Liquid biopsy is just as good as traditional tumor testing at identifying microsatellite instability (MSI), an important biomarker used to predict response to immunotherapy regardless of tumor type. That’s according to a validation study that included nearly 1,000 patients. Researchers incorporated pan-cancer MSI detection into the 74-gene panel Guardant 360 liquid biopsy assay. They identified MSI status with 98 percent accuracy compared to tissue testing across a variety of cancer types. The results were published today in Clinical Cancer Research, a journal of the American Association for Cancer Research.
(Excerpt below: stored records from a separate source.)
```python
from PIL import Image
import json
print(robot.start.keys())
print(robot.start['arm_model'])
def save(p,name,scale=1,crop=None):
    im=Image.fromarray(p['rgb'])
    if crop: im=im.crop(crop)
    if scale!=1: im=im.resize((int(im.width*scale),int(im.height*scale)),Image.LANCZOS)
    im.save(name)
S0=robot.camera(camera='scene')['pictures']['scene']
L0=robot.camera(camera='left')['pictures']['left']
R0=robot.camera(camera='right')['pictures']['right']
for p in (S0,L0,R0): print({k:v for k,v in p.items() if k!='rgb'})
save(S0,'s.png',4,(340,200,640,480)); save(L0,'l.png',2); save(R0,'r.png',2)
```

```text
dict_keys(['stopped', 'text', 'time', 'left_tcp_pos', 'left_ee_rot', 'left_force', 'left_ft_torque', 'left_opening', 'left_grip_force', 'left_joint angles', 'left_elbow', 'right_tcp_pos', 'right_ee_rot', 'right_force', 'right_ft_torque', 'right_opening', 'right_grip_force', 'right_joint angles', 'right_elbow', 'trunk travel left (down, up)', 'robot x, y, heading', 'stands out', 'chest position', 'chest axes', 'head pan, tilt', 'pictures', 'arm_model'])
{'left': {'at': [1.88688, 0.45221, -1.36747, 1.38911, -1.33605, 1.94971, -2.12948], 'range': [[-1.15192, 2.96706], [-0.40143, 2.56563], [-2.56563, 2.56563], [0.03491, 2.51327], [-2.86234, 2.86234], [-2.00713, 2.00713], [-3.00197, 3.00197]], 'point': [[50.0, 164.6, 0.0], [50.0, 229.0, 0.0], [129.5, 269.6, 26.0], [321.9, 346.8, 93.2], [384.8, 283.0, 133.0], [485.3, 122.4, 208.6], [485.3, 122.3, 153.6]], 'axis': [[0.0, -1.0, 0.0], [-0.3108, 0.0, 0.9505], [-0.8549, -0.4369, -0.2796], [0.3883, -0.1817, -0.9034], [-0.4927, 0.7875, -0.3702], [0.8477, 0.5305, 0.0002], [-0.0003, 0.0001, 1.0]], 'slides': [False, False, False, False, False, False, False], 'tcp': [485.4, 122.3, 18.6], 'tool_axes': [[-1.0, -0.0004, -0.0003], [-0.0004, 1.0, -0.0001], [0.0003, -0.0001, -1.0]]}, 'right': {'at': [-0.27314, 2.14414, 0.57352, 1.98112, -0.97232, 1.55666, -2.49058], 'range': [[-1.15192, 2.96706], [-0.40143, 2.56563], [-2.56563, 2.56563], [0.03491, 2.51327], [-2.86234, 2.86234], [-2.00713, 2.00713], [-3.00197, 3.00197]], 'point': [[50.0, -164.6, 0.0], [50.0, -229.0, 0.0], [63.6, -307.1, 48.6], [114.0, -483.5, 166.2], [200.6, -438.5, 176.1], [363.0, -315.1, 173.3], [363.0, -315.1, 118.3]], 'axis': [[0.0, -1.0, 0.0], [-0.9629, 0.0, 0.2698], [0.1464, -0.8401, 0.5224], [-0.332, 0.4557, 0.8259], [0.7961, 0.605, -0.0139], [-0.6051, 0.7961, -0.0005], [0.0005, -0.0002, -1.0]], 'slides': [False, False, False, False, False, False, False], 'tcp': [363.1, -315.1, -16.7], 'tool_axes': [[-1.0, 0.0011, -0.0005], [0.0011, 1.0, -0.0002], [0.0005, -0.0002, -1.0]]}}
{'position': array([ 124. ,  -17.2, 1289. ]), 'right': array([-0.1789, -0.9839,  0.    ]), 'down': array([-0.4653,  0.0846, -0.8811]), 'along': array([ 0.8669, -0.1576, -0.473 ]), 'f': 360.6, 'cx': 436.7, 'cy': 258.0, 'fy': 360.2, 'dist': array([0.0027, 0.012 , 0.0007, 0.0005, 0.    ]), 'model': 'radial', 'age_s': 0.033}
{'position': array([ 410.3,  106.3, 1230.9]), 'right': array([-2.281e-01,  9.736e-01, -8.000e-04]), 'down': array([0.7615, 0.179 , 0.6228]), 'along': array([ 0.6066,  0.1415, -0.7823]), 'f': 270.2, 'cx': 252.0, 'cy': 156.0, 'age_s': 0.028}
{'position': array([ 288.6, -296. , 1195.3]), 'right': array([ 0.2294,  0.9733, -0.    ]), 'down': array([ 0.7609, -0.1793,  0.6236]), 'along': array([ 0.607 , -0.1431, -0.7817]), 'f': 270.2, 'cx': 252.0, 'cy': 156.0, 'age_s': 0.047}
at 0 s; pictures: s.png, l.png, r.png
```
The results are particularly important given the Food and Drug Administration’s 2017 tissue-agnostic approval of Merck’s ground-breaking immunotherapy drug, Keytruda (pembrolizumab), for patients with MSI-high tumors. Evaluation of MSI status, which is typically performed via tumor biopsy, is underutilized for several reasons, said co-author Scott Kopetz, M.D., Ph.D., associate professor of Gastrointestinal Medical Oncology at The University of Texas MD Anderson Cancer Center in a press release.
Lack of patient awareness, inherent invasiveness of traditional biopsy and a lack of routine genetic tumor profiling all contribute to the underutilization of MSI status. Liquid biopsy promises to change that.
“The addition of MSI detection into a routine, noninvasive sequencing panel following the diagnosis of metastatic cancer could direct clinicians to prescribe immunotherapy and provide patients with better outcomes,” Kopetz said. MSI-High tumors account for about 1 percent of tumors, those who could benefit from immunotherapy treatment are not being identified. “By adding MSI testing into a non-invasive screening panel, clinicians can routinely scan for this prognostic factor without ordering a separate test,” added Kopetz.
Immunotherapy is especially critical for patients with advanced cancer. “The addition of MSI detection increases the utility of the assay to direct clinicians beyond targeted therapies to include immunotherapies,” said co-author Martina Lefterova, MD, PhD, in the press release. Leferova is laboratory director and medical director at Guardant Health in Redwood City, California. The results show, she said, that the guardant 360 test “can deliver valid MSI-high results that can be used to guide treatment planning for patients with advanced cancer,”
To validate the addition of MSI detection to the assay, researchersperformed pan-cancer MSI detection using Guardant360 was analytically validated according to established guidelines and clinically validated using 1,145 cfDNA samples for which tissue MSI status based on standard-of-care tissue testing was available.Out of 949 patients that could be evaluated, cfDNA testing accurately detected 87 percent (71/82) of tissue MSI-High and 99.5 percent of tissue microsatellite stable (863/867) for an overall accuracy of 98 percent (934/949) and a positive predictive value of 95% (71/75).
Researchers also validated the clinical relevance of cfDNA-based MSI detection by reporting the clinical outcomes of immunotherapy in 16 MSI-High gastric cancer patients. They found 63 percent (10/16) of patients achieved complete or partial remission with sustained clinical benefit.
The validation of Guardant360’s MSI detection methods is an important achievement in the development of liquid biopsy technology. Chromosomal positions most often associated with MSI are made up of highly repetitive genomic sequences. Because circulating tumor DNA (ctDNA) fragments are generally much shorter than tissue-derived tumor DNA, accurately mapping these fragments to the genome required innovations in panel design, DNA capture, and bioinformatics analysis.
“Millions of microsatellites exist throughout the genome, but most of them are poorly suited for blood-based clinical genomic analysis,” Kopetz explained. “These results show that a carefully designed panel, combined with efficient DNA-capture biochemistry, and sophisticated bioinformatics tools allow for accurate, sensitive MSI detection.”